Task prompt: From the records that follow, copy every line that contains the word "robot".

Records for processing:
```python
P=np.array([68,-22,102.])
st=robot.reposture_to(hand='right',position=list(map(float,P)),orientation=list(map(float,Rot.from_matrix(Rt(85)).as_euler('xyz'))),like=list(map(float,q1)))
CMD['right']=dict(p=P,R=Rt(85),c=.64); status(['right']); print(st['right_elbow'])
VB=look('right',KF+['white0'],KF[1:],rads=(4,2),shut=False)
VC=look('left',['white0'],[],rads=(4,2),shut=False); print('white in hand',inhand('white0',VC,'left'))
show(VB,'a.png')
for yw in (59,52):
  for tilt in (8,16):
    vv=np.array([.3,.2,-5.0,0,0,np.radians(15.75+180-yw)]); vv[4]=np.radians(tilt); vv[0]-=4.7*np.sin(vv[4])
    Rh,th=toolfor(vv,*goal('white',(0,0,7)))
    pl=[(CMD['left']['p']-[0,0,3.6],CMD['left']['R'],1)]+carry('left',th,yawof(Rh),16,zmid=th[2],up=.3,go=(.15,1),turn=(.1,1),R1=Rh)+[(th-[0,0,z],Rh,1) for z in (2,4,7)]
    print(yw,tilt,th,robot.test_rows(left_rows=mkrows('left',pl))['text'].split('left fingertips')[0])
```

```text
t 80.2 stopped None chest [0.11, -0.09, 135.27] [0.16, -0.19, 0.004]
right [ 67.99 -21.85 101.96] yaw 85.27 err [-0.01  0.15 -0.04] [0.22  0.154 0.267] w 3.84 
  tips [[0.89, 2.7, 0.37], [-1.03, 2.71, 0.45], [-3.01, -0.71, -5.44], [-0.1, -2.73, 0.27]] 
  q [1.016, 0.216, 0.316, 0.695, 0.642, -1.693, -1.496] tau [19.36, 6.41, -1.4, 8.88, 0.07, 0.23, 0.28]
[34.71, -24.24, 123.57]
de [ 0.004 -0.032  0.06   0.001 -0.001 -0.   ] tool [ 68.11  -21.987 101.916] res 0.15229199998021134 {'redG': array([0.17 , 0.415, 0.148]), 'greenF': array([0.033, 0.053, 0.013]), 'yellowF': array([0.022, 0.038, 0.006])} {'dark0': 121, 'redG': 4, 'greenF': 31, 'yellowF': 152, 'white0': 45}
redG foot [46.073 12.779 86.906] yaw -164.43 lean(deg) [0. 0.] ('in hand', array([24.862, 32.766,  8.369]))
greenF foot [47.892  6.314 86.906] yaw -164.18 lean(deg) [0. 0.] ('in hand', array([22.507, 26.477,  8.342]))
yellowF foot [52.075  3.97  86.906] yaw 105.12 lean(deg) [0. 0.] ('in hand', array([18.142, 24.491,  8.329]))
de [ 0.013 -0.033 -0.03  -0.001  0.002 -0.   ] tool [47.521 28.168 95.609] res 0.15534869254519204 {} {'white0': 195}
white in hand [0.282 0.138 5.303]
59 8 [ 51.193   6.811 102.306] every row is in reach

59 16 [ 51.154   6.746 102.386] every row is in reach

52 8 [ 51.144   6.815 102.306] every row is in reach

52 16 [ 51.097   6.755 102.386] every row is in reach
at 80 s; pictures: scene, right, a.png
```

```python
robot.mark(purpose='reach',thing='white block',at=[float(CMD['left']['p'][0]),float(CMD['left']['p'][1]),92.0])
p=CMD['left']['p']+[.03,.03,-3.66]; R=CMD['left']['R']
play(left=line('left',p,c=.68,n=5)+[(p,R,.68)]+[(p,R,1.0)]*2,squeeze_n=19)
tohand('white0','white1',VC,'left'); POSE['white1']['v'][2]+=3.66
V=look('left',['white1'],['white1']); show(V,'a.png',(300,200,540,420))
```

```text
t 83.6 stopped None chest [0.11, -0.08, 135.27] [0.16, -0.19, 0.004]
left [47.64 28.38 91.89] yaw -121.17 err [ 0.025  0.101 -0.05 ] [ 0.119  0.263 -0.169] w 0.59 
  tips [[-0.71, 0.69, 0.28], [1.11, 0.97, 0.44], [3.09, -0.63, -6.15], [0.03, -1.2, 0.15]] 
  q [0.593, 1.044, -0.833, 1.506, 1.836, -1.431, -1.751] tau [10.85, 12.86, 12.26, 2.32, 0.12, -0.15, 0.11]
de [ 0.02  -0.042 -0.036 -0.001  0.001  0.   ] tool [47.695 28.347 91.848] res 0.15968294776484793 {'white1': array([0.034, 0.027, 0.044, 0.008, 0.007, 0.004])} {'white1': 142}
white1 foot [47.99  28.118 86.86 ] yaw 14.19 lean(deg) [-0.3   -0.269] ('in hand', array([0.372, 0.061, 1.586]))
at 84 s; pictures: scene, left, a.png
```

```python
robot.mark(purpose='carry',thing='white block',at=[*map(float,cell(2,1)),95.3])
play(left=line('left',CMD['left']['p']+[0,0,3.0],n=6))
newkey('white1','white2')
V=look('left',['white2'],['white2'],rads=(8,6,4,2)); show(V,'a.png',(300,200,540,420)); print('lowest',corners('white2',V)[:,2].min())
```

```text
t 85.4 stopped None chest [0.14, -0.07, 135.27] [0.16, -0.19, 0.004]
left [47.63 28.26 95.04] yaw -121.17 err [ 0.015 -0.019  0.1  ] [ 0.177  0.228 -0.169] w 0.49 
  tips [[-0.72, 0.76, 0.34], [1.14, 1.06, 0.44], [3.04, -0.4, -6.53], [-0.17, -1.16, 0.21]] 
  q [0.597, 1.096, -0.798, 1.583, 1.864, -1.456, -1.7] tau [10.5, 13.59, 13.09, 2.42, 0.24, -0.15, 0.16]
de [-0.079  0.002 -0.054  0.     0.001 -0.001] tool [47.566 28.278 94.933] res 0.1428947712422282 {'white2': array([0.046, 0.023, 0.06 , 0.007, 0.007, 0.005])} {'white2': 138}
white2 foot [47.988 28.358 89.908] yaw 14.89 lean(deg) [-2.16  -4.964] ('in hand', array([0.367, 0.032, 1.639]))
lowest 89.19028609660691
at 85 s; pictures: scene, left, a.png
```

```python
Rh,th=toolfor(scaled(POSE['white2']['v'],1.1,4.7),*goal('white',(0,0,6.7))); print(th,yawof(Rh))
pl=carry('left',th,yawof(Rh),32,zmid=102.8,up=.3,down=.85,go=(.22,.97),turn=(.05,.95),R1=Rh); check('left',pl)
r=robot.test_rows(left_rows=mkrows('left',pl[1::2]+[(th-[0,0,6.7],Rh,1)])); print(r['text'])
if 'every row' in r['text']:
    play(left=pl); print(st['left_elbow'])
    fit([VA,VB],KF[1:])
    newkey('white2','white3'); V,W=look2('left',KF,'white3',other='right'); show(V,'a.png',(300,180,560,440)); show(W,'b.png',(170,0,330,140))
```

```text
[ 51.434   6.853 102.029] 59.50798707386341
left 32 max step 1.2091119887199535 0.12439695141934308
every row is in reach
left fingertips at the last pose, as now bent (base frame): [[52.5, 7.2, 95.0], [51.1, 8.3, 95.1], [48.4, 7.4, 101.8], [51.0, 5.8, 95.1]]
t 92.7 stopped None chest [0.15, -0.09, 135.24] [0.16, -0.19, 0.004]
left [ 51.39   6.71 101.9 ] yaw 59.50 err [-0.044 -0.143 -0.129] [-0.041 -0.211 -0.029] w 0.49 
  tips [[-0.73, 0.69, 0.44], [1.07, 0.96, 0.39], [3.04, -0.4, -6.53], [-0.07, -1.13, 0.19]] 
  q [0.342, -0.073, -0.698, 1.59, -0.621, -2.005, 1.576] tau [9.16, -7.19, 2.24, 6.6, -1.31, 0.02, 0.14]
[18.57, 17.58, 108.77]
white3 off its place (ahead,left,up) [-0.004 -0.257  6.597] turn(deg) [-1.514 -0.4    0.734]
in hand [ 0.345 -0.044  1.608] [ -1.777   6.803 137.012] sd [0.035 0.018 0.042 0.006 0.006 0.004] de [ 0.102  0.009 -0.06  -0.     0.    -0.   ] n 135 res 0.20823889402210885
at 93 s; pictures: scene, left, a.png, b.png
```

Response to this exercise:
st=robot.reposture_to(hand='right',position=list(map(float,P)),orientation=list(map(float,Rot.from_matrix(Rt(85)).as_euler('xyz'))),like=list(map(float,q1)))
    print(yw,tilt,th,robot.test_rows(left_rows=mkrows('left',pl))['text'].split('left fingertips')[0])
robot.mark(purpose='reach',thing='white block',at=[float(CMD['left']['p'][0]),float(CMD['left']['p'][1]),92.0])
robot.mark(purpose='carry',thing='white block',at=[*map(float,cell(2,1)),95.3])
r=robot.test_rows(left_rows=mkrows('left',pl[1::2]+[(th-[0,0,6.7],Rh,1)])); print(r['text'])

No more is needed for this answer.